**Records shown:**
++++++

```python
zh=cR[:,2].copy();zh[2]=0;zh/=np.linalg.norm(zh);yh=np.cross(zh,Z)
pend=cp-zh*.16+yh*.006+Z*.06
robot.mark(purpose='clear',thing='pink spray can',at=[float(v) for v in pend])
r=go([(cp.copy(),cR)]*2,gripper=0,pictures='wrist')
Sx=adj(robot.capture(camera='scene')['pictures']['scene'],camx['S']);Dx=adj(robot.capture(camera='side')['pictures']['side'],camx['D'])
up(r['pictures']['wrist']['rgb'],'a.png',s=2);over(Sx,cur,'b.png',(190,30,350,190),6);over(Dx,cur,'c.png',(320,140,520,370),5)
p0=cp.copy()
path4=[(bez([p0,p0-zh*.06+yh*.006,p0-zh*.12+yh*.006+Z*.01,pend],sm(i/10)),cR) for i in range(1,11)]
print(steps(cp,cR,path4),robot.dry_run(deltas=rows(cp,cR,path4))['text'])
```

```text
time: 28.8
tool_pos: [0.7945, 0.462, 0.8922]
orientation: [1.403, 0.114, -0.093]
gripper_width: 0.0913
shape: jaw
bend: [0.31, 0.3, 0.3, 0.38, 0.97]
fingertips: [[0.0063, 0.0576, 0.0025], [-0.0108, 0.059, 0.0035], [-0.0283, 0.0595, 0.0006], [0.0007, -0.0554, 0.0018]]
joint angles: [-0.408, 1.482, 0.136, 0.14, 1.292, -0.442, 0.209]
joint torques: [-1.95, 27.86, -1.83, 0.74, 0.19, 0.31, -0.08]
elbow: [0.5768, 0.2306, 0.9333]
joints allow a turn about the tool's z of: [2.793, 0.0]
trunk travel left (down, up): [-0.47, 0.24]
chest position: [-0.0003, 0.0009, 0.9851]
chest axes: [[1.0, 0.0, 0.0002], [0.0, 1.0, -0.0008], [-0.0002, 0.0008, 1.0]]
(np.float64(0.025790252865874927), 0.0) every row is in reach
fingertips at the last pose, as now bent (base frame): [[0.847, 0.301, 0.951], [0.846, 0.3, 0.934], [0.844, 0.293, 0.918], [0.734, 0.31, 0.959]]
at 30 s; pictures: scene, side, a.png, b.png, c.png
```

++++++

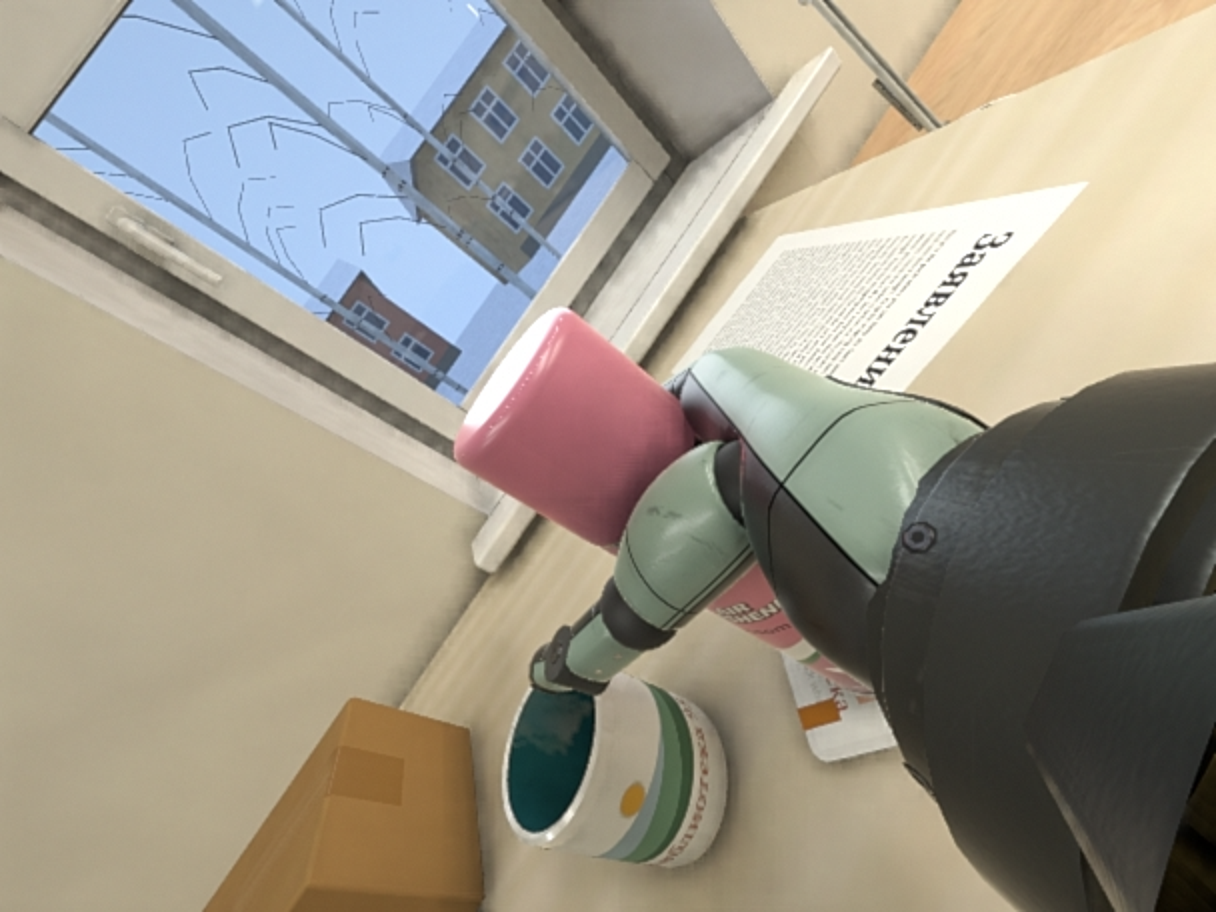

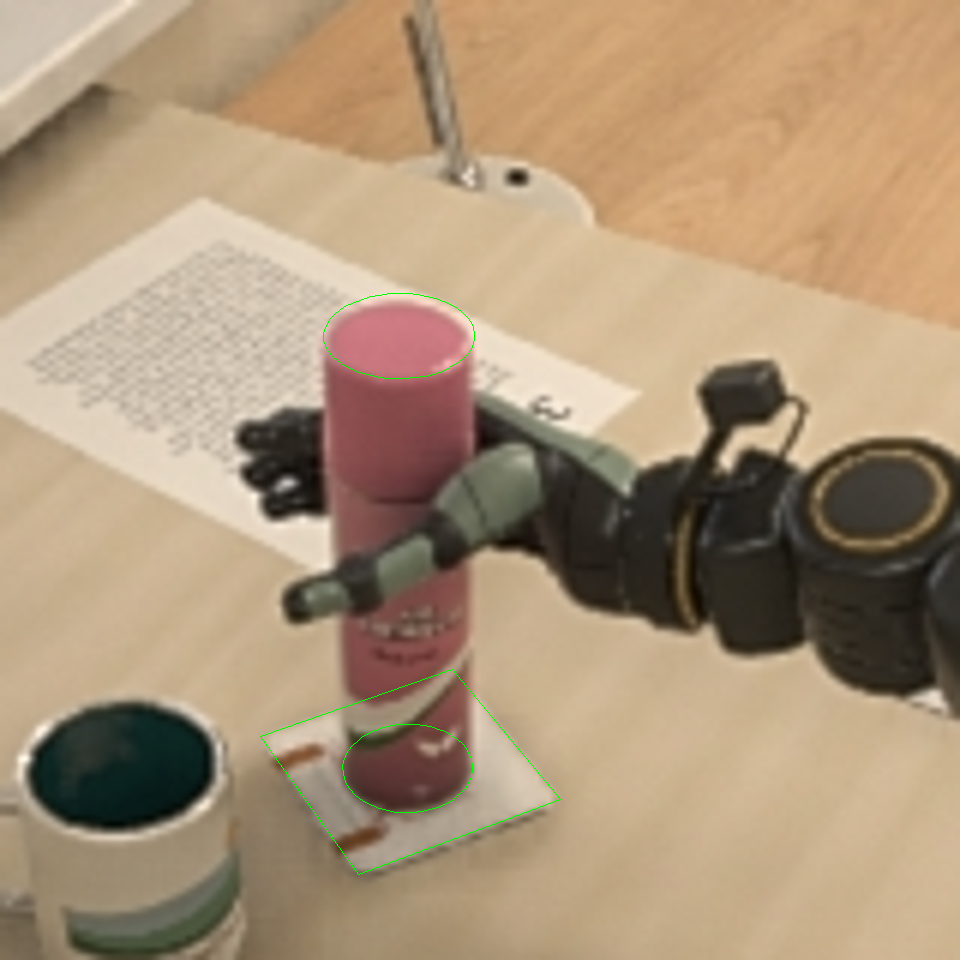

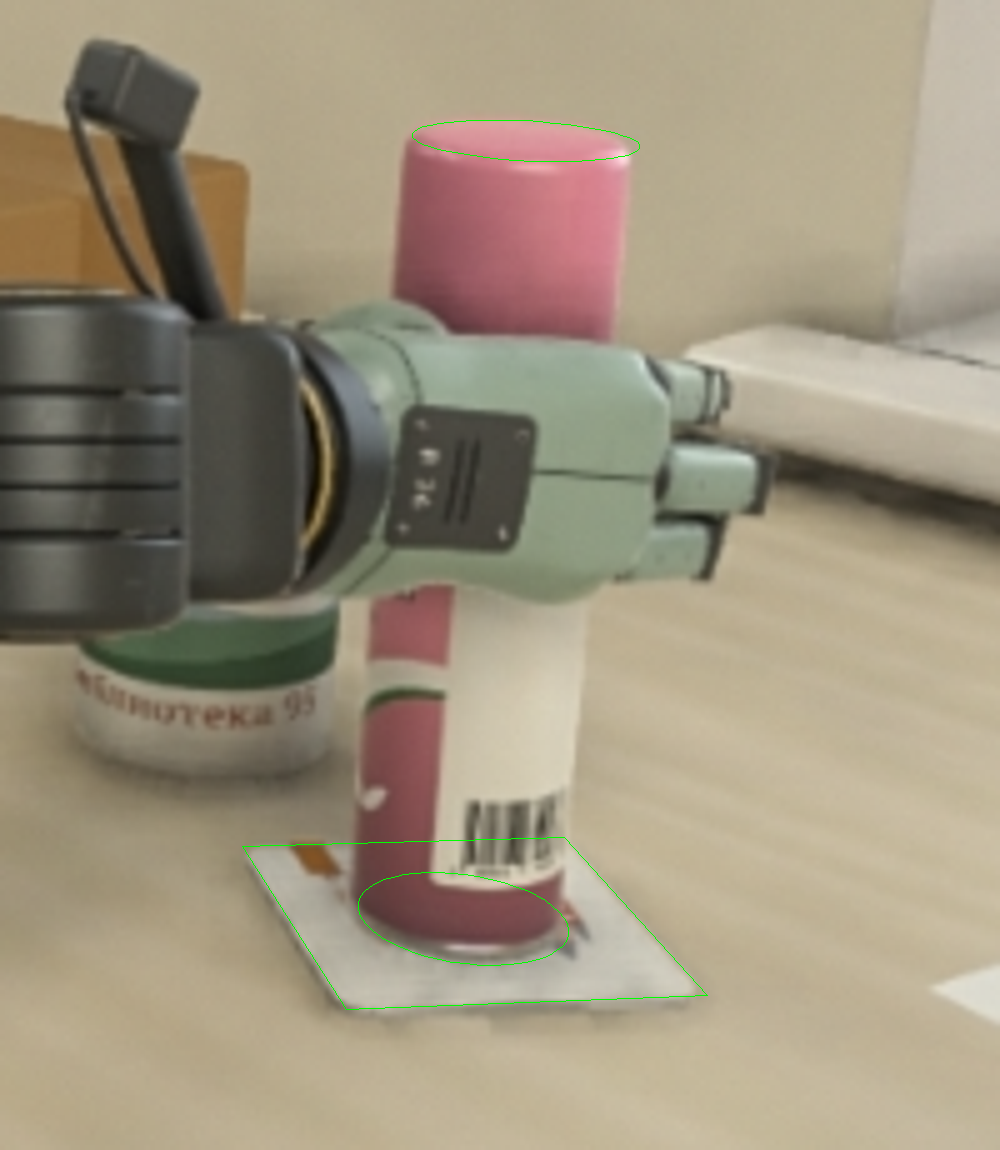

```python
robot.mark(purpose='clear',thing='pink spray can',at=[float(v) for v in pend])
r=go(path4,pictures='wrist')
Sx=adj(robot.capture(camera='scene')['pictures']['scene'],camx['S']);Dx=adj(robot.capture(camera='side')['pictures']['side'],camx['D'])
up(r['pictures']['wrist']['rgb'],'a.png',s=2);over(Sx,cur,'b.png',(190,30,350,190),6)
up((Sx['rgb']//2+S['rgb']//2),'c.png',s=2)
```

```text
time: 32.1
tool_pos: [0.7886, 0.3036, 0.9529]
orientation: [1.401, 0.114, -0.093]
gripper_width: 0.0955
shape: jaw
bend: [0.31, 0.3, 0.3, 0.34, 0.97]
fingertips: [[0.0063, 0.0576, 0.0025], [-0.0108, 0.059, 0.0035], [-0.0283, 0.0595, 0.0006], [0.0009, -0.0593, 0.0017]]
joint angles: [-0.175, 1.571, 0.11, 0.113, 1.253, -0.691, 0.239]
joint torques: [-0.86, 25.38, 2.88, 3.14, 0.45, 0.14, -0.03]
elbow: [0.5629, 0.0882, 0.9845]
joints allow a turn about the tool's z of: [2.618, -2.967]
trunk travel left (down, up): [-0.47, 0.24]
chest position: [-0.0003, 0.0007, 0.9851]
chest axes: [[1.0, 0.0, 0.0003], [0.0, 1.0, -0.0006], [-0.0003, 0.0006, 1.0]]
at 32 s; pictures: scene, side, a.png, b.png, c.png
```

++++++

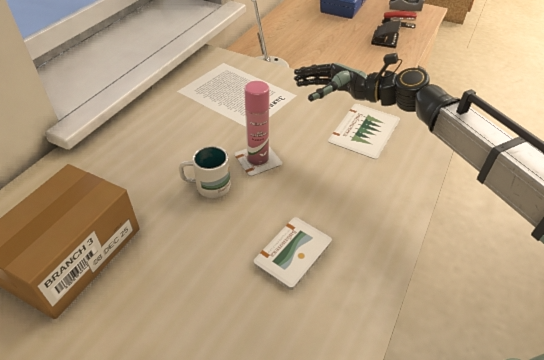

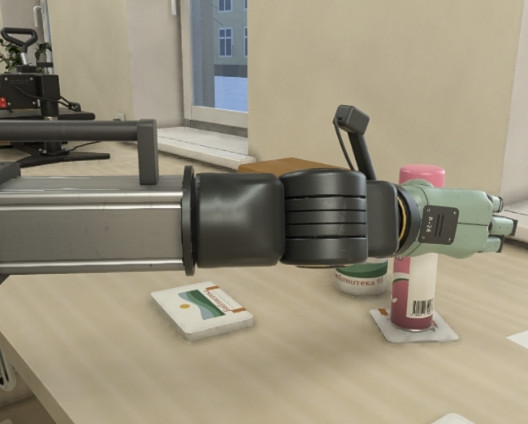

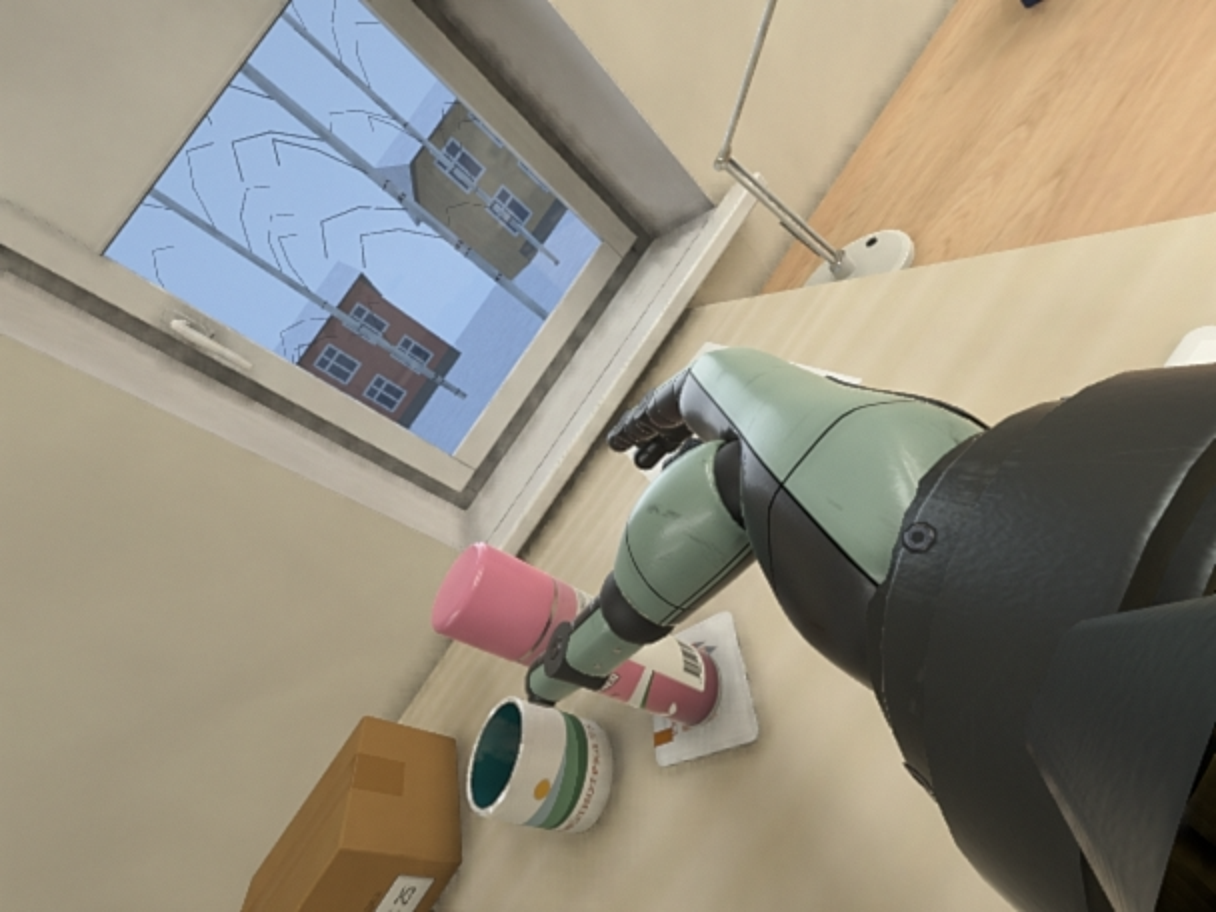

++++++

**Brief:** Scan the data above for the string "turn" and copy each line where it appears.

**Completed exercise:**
joints allow a turn about the tool's z of: [2.793, 0.0]
joints allow a turn about the tool's z of: [2.618, -2.967]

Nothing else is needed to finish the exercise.